FAQ: Electrical Meter Can Safety
Can a bad electrical meter can cause a fire?
Yes. A failing socket can arc, overheat, and melt. That heat can ignite insulation or nearby material, especially if the enclosure is compromised.
Why is my electrical meter making noise?
Buzzing, sizzling, or crackling usually means arcing or a loose connection. Not normal. Treat it like urgent.
Is rust always dangerous?
Not always. Light surface rust is common. But deep corrosion, holes, or flaking metal usually means the can isn’t protecting things properly anymore.

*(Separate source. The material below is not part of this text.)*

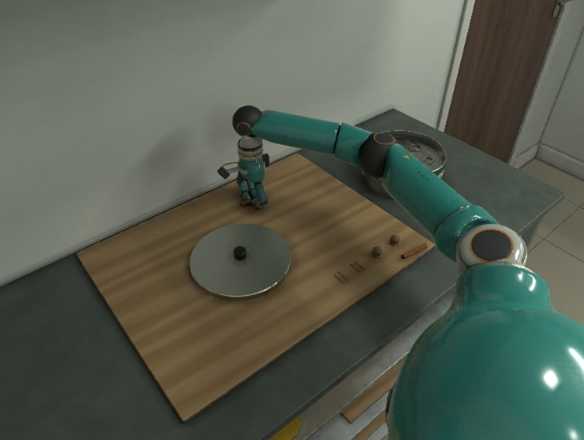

Who’s responsible—me or the utility?
Usually you own the meter socket and enclosure. The utility owns the electrical meter itself. Rules vary, but that’s typical.
Can flickering lights be caused by the meter?
Absolutely. A loose or corroded connection can cause voltage drops and flickering throughout the house, especially under load.
The Bottom Line
If your electrical meter can looks warped, rusted through, burnt, loose, or noisy, it’s not being paranoid to get it checked.
The outside of your house is where electrical failures love to hide. And if you’re standing there thinking, “That doesn’t look right”—you’re probably correct. Call someone. Get it looked at. Fix it before it decides to fail on its own schedule.